O Conselho de Administração da Caixa aprovou, na reunião de abril, o fim da Vice-Presidência de Pessoas (VIPES). Em seu lugar fica a Vice-Presidência de Estratégia e Pessoas (VIEPE). Para a nova área serão transferidas as diretorias de governança e estratégia (DEGOE); de Marketing e Relacionamento Institucional (DEREL), e a Ouvidoria, que passa a ser vinculada à DEGOE. Até então esses setores estavam diretamente ligados à Presidência.
“Votei contra essa mudança, que foi aprovada por maioria. A criação de uma vice-presidência específica para tratar de pessoas é avanço recente, advindo da relevância e complexidade da relação com os empregados, o que envolve direitos trabalhistas, carreira, treinamento, administração de conflitos, relação negocial com entidades sindicais. A pasta veio humanizar a gestão, valorizar o patrimônio humano do banco. O que vemos agora é um retrocesso”, afirmou Rita Serrano, representante dos empregados no Conselho de Administração da Caixa. “A vinculação das áreas de estratégia e marketing à área de pessoas não é coerente. Essas são áreas transversais em qualquer empresa e normalmente estão alocadas na maior hierarquia executiva”, completou Rita.
Na proposta, a Ouvidoria passa a ser vinculada a uma vice-presidência, quando boas práticas de mercado sugerem (como estabelecido no Manual de Boas Práticas de Ouvidorias Brasil, desenvolvido em parceria pela Associação Brasileira das Relações Empresa Cliente – ABRAREC e a Associação Brasileira de Ouvidores/Ombudsman – ABO) que: “O Ouvidor deve ser vinculado e subordinado diretamente ao dirigente máximo da organização e deste deverá receber o suporte necessário para o exercício de suas funções, de forma que possa agir com autonomia, imparcialidade e legitimidade junto aos demais dirigentes da organização”.
Da mesma forma, o estatuto padrão da SEST sugere que a Ouvidoria fique diretamente ligada ao Conselho de Administração. “É natural que mudanças, adaptações a novas demandas, façam parte da vida de uma grande empresa como a Caixa, mas isso deve ser precedido de um planejamento detalhado, justificativas palpáveis, estratégia consolidada.
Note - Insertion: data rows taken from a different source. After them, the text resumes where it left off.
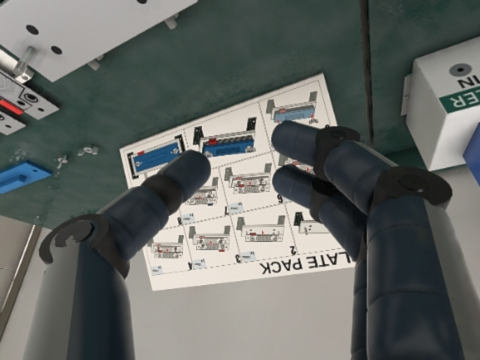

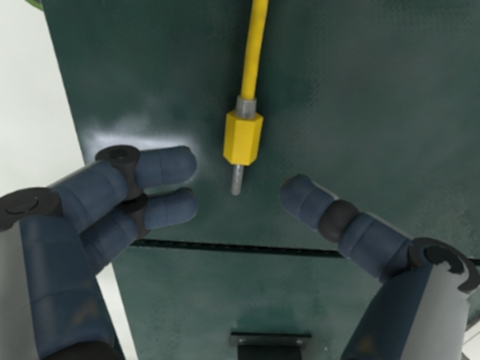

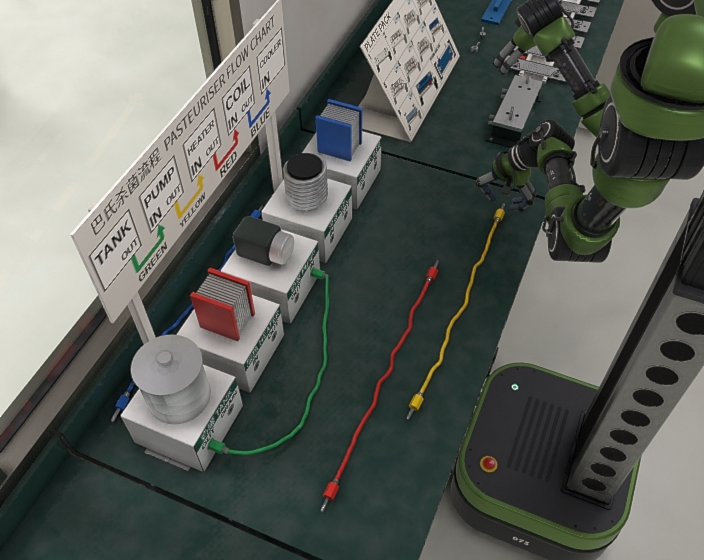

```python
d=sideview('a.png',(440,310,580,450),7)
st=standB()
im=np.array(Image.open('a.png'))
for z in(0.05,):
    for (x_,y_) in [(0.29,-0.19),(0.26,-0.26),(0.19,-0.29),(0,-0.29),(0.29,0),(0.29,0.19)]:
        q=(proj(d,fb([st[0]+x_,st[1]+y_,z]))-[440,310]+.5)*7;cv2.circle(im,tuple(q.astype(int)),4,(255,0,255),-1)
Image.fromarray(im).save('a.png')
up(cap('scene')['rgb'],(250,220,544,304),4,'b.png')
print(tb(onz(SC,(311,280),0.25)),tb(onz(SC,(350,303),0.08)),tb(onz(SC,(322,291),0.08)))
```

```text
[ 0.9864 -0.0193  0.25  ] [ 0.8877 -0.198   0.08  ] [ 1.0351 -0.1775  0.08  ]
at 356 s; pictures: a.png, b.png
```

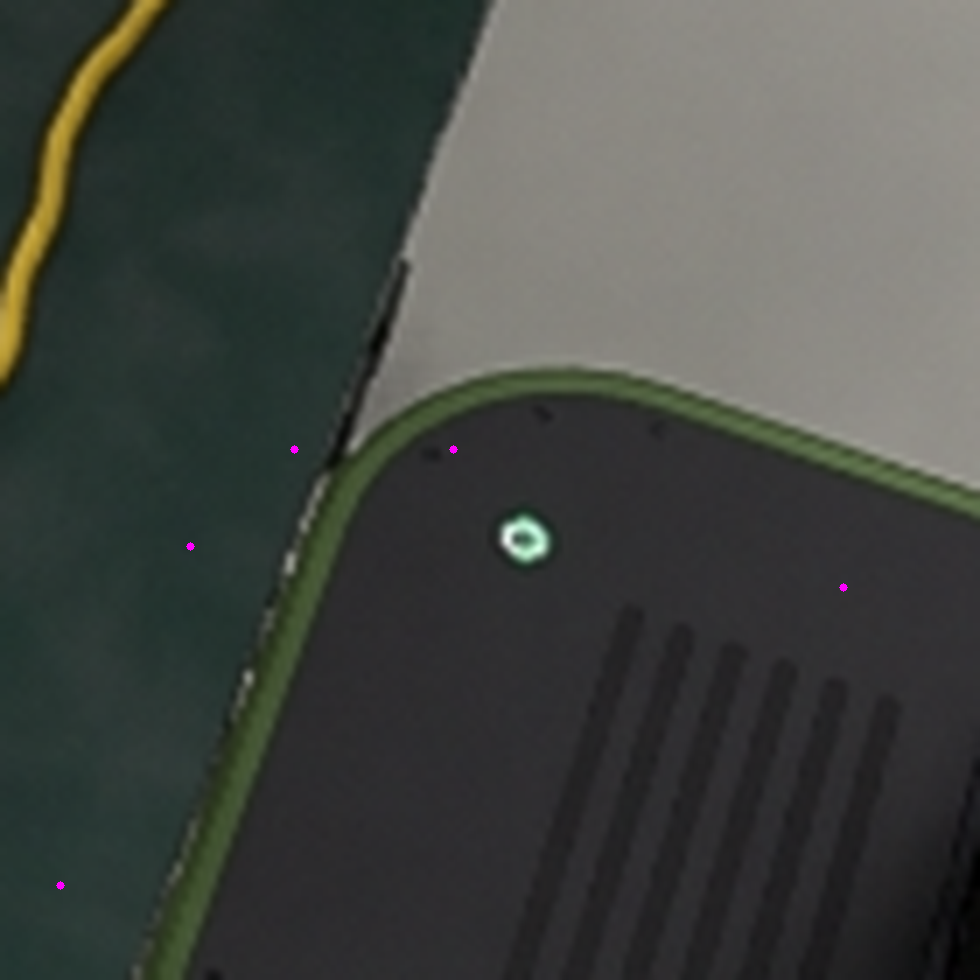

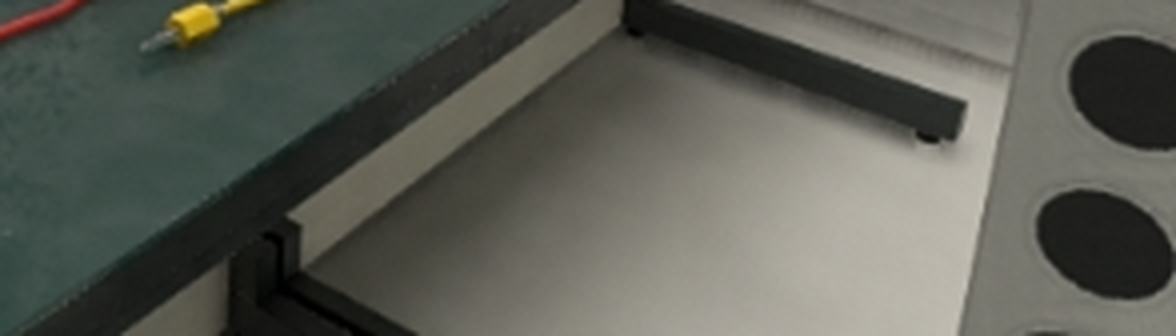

O que vemos agora são alterações constantes em toda a estrutura e seus respectivos gestores, sem garantia de tempo para amadurecimento, gerando a ausência de avaliação efetiva e, dessa forma, colocando em risco a continuidade dos processos e a governança do banco”, disse a conselheira.
“É mais uma reestruturação e com sinais claros de retrocesso. Isso reforça a importância da nossa luta contra os desmandos dessa direção. É evidente que querem desestruturar a Caixa. Nós empregados estamos em risco e claro, a sociedade vai sofrer junto porque querem acabar com o banco público e o papel tão importante que ela tem na luta contra a desigualdade”, finalizou Fabiana Uehara Proscholdt, coordenadora da Comissão Executiva dos Empregados (CEE) da Caixa.
SINDICALIZE-SE
MAIS NOTÍCIAS
- Caixa volta atrás, atende Sindicato e decide abonar horas dos jogos do Brasil na Copa
- Põe Mais Dinheiro Caixa! Afinal, o que é o teto?
- COE Itaú entrega pauta de reivindicações ao banco no dia 1º de julho
- Banco do Brasil apresenta proposta insuficiente para recomposição das reservas da Cassi
- Sindicato terá horário especial de atendimento na segunda-feira (29)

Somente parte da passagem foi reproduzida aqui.